Sunday, October 28, 2007

Halloween 2007

We had a good idea this year, and wanted an audience.

In fact, D. Ignatious Mammal and I had been trawling for some halloween costume party action for a month, with so little luck that we actually considered abandoning our hermit-like ways and throwing our own party. By Friday evening, we still had no plans, but my young and awesome sister, the KillerIrishRobot, was in town for the weekend so we had added incentive to find something fun.

With help from the Lady Bruner, we ferretted out an NPR party that sounded promising. By the time we secured the destination, however; we'd left precious little time to arrange our costumes. D. Ignatious Mammal and I had previously decided to go as Hall and Oates but hadn't by that time sorted any of the details. After careful consideration of our physical attributes, we determined that I would be John Oates and the Mammal would be Daryl Hall.

I won't lie. Part of the reason for this is that, while I can no longer fit into the black leather pants that seemed like such a sound investment in the mid-nineties, Mammal can. Yes, that's right -- he can wear my pants. It could be worse!

But I digress.

I was very excited about being Oates because, clearly, I had the better fodder for hilarity...or so I thought. Because it turns out a geometric patterned button down shirt, a generous helping of bare chest, a pushed up tweed sportscoat and a pair of too-tight for teevee leather pants all topped with a wrong, wrong, wrong mullet wig (cut and styled ourselves -- oh, the shame of it all!) is all it takes to turn the Mammal into a complete 80's rock idol. Like this:


Private Eyes are watching you...from behind your houseplants:


Concerned with the fact that I could find no images illustrating Oates' footwear preference, I took my chances on a pair of Chuck Taylor high-tops underneath tight, pegged jeans. I added the requisite sleeveless shirt and finished it off with a hair, mustache and eyebrow triad capable of absorbing all the light from a room. No offense to any hairdressers out there, but seriously, it's pretty easy to cut hair. I didn't even need a mirror:


The total package:

During the cab ride over, the Mammal and I discussed the multidimensional humor of our costumes. For instance, let's say someone catches Hall giving Oates a little kiss on his bare shoulder. Shocking? Well, not really. Let's face it, we're merely confirming what everyone has long suspected about this duo.

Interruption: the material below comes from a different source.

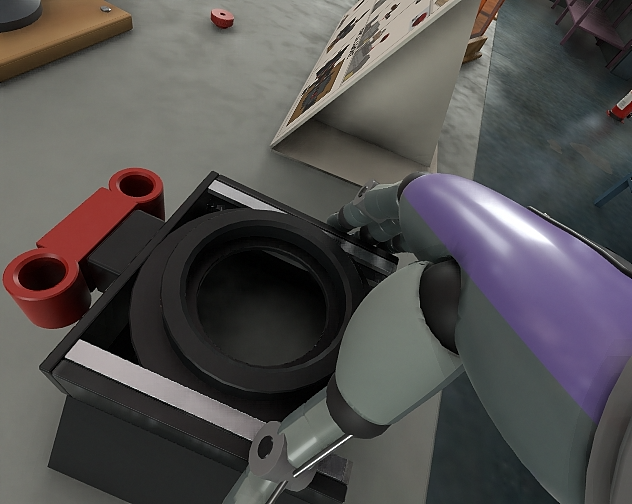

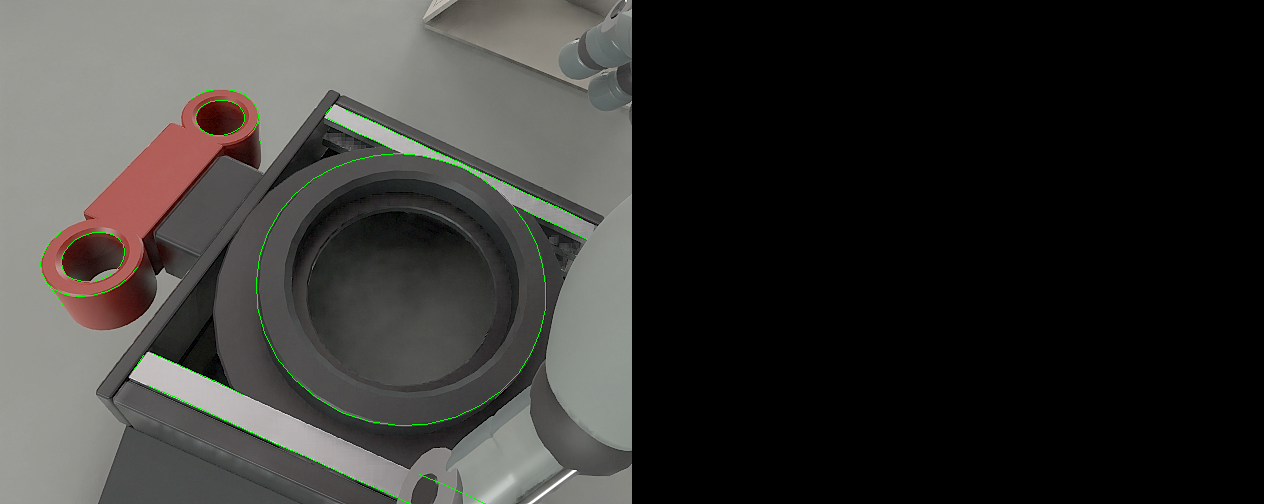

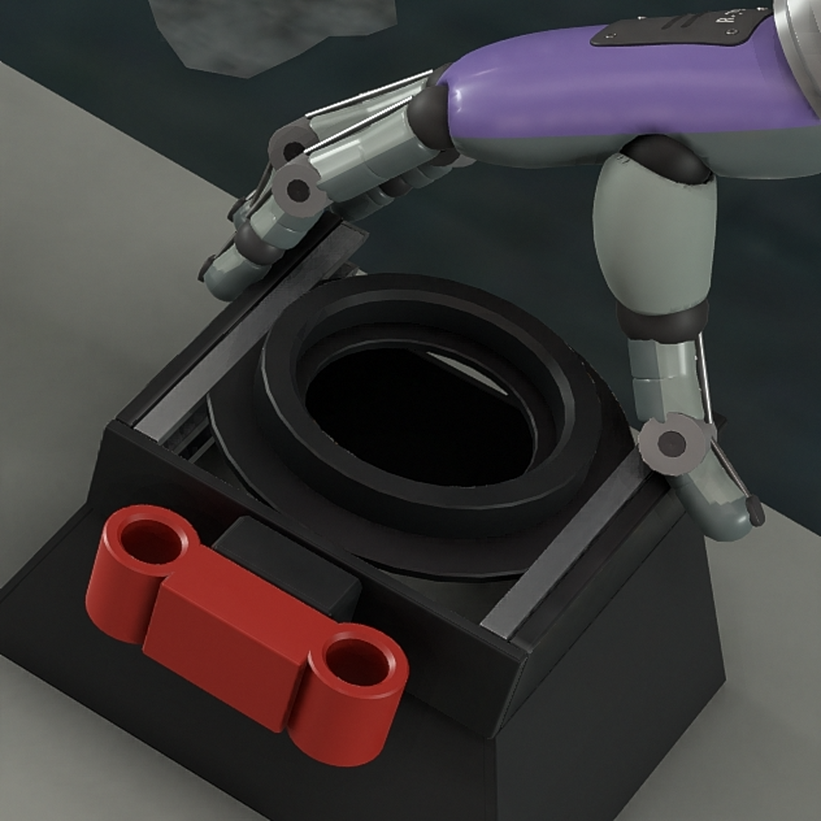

Because the Mammal is something of a Hall & Oates........enthusiast........I peppered him with questions throughout the cab ride. Imagine my dismay at learning that all the great lines were taken by Hall, with Oates contributing only a modest mix of rythm guitar, help on arrangements and a few choice back-ups here (no can do!) and there (watch out!).

What do I get to sing? Do I sing: "I can't go for that, can't go for that..." Do I say that part?
(no, that's Hall's part.)
How about "ooooh here she goes, watch out boys she'll chew you up!" Is that me?
(no, that's also Hall...)

At least I got to wear the mustache.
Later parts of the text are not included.